Шрифт:
– Зверем? – подсказала я, и магистр кивнул.
– Всего доброго, студентка.
– А… – он быстро развернулся и покинул загоны, поэтому недосказанный вопрос я произнесла себе под нос: –…зачем вы приходили?..
Странный дракон, очень странный! Хотя, может, они все такие, я просто мало с кем знакома?
Не став и дальше рассуждать об этом, я побежала в кабинет ректора. Вот поставлю подпись в бланке для наказаний, тогда и помоюсь!
– Магистр, – я вошла в кабинет после дозволения секретаря, мадам Жабо.
– А, это ты, Вильт, – махнул мне рукой на свободное кресло магистр Ингвар и поставил на блюдце чашку чая. – Заходи, располагайся.
Его добродушный тон заставил меня насторожиться. То ли он планирует большую гадость, то ли в его чае уже достаточно коньяка. А может и то, и другое.
– Доброго дня, магистр, я тут пришла подписать бланк с наказанием, три недели истекли. Кстати, вам идет этот благородный изумрудный цвет, – произнесла я, постаравшись вежливо улыбнуться, и присела в кресло. – И парфюм такой… неужели в лавку мадам Лукреции завезли новинку?
Ректор, слегка полноватый мужчина с лысиной, которую он прятал за челкой, зачесанной набок, приосанился. Поправил манжеты, выглядывающие из-под зеленого сюртука, и прочистил горло.
– Оставим эти, безусловно, лестные слова на потом, Алисия, – произнес ректор и вновь сделал глоток чая, что убедило меня – там коньяк, иначе он не был бы так пристрастен к этой чашке и его лицо не приобрело бы столь расслабленное выражение спустя всего глоток. – Вчера произошел один неприятный инцидент, за который так никто и не понес ответственности.
Точнее, я не понесла ответственности, что в случае ректора Ингвара рассматривалось как непростительное упущение!

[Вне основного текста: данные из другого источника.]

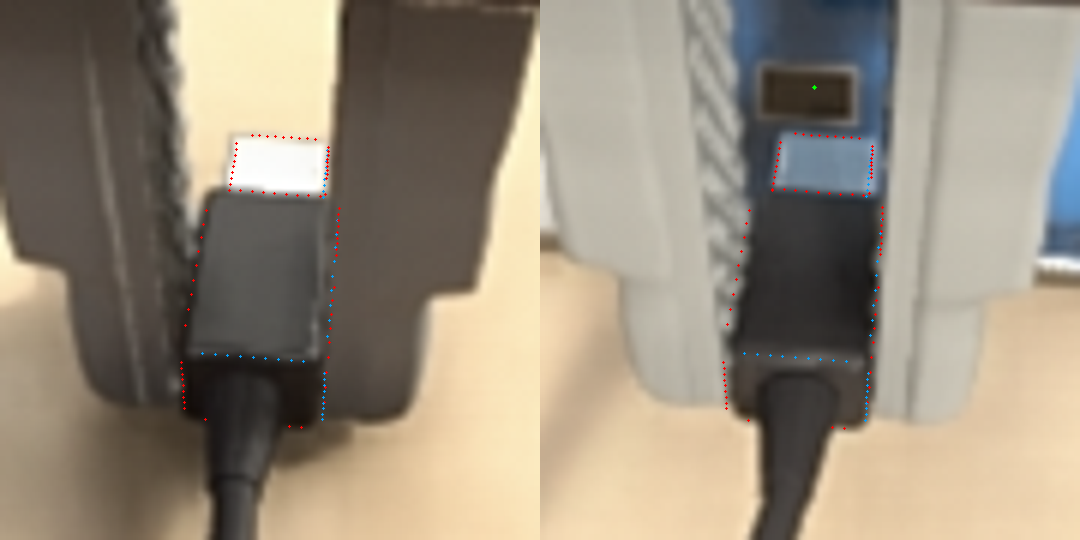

Кстати, картина на стене так и осталась в том виде, который ей подарил кабанчик. То есть на ней красовался полуголый ректор. Видимо, Ингвару настолько понравилось, что у него хоть где-то есть кубики пресса, что он решил не убирать непотребство, несмотря на то, что это могло задеть чувства невинных девушек!
Мои, разумеется.
Но ректору до моих чувств не было никакого дела.

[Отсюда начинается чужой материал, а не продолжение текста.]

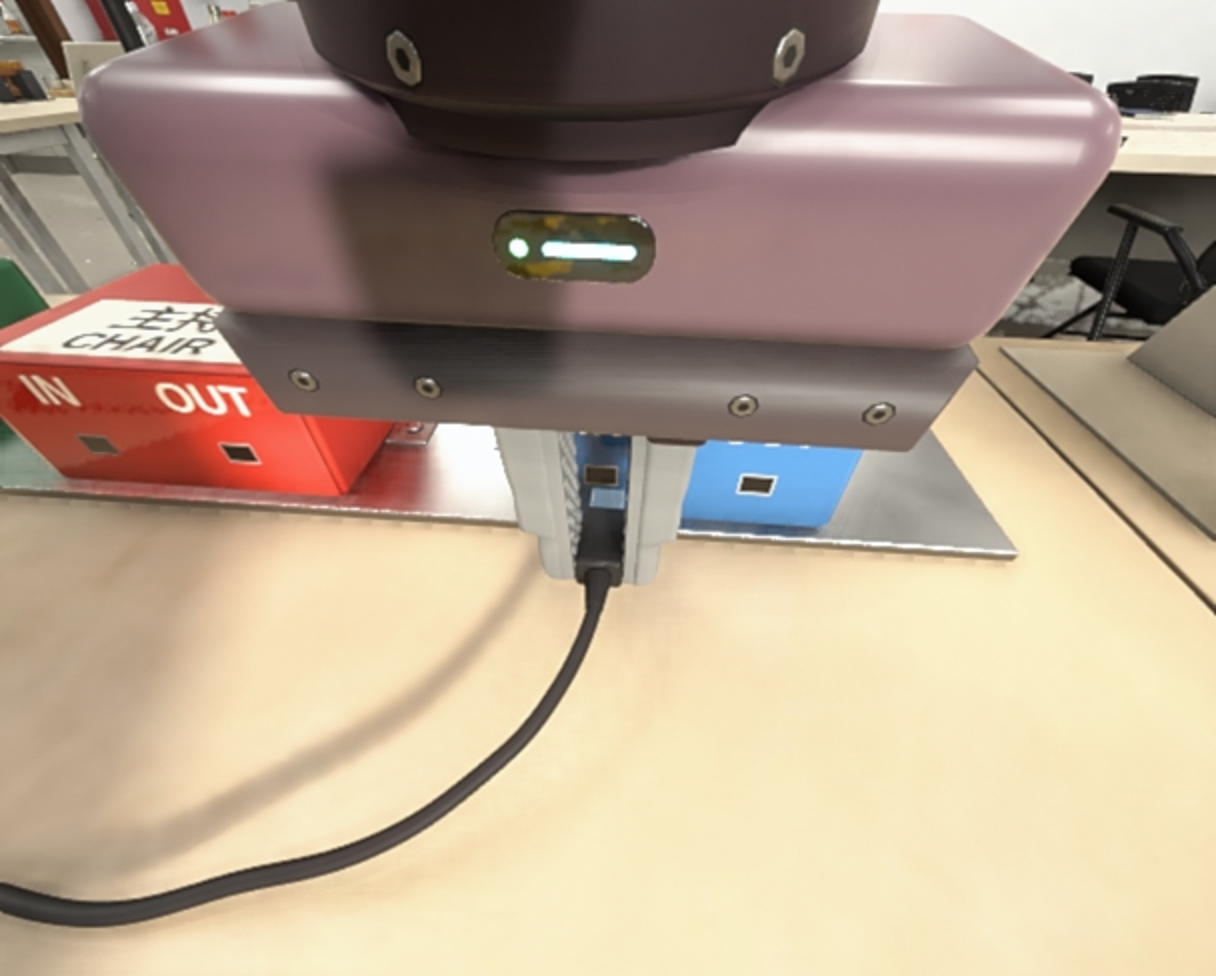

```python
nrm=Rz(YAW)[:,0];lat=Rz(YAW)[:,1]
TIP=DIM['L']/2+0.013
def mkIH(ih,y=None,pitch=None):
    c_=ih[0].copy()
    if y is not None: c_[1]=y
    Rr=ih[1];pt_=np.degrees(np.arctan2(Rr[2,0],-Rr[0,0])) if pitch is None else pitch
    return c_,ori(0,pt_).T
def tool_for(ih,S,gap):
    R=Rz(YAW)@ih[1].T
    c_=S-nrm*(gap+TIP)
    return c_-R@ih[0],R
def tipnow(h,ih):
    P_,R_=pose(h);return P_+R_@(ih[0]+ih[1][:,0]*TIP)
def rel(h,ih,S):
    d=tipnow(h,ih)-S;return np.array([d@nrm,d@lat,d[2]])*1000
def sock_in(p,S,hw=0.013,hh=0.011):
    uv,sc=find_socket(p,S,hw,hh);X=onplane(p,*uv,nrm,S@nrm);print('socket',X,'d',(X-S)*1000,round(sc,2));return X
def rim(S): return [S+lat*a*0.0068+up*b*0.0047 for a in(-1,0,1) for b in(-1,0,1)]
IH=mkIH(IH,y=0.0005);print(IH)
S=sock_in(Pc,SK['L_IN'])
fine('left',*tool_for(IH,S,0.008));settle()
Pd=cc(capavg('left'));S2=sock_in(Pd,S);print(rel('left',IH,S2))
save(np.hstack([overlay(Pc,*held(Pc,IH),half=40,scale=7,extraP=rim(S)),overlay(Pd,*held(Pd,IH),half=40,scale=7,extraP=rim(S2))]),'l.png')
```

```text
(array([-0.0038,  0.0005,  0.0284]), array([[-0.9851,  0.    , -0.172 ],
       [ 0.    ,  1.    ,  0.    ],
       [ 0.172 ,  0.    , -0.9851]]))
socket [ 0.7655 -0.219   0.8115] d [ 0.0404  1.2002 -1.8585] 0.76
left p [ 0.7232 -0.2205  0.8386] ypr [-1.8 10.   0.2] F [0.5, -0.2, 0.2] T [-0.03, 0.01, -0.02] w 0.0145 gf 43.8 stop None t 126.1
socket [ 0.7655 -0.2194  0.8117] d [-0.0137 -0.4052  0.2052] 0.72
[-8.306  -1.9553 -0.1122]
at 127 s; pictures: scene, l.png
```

Магистр гипнотизировал меня взглядом, нервно постукивая пальцами по столешнице. Никак не может сохранять спокойствие без чудодейственного чая? Так я сама сейчас налью ему коньяк, благо все с нашего потока знают, где в кабинете ректора хранится коньяк. Только о том мы умолчим, история была давняя, еще на первом курсе случившаяся.
– Ну и где он?
– Кто? – удивилась я.
– То магическое существо, разумеется, – раздраженно ответил мужчина, будто я должна была прочесть его мысли.
– Не понимаю, о чем вы.
Я искренне не понимала! Ректор поджал губы.
– Вчера вы, студентка Вильт, совершенно непозволительным бестактным образом ворвались в кабинет ректора, использовав магическое существо.
– Если к вам уже заходила мадам Мейси, то вы должны были знать, что я понятия не имела, что это за магическое существо. Я стала такой же жертвой обстоятельств, как вы или магистр Дан.
Ректор прищурился и вновь начал стучать пальцами по столу. Я медленно подтолкнула к нему бланк с наказанием. Крыть ему было нечем, поэтому пришлось брать в руки перо. Занеся его над бумагой, он бросил на меня холодный взгляд. Я заискивающе улыбнулась.
Размашистая подпись была поставлена! Ура! Пора тикать отсюда.
– Стойте, студентка Вильт, – внезапно остановил меня ректор, – а кто три дня назад после отбоя стащил у мадам Хамфри с кухни четыре пирожка?
– Не четыре, а два! – возмутилась я, и ректор довольно прищурился.
Я прикусила язык. Ой дура! Молчала бы, целее бы была. Вот говорил мне отец: чувство справедливости во мне надо искоренять. А ведь и правда стащила: тогда дольше обычного задержалась в загонах, пропустив ужин, была голодной, зашла на кухню, там никого не обнаружилось, вот я и взяла их: свеженькие, румяненькие, никак специально для ректора приготовленные. Взяла не только для себя, второй честно отдала Адин.
– Две недели чистки драконьих загонов, – припечатал магистр довольно, тем самым вызывая у меня непреодолимое желание рассекретить свою осведомленность об алкогольном тайнике и лично налить ректору коньяк. С ним он адекватнее, ей богу!
Так, Алисия, вдохнула-выдохнула, все хорошо. Подумаешь, две недели! Ты как-то весь семестр чистила и ничего… ничего, кроме гордости, не пострадало. Зато закалился характер и ушла брезгливость. На веки вечные ушла, помахав на прощание белым платочком.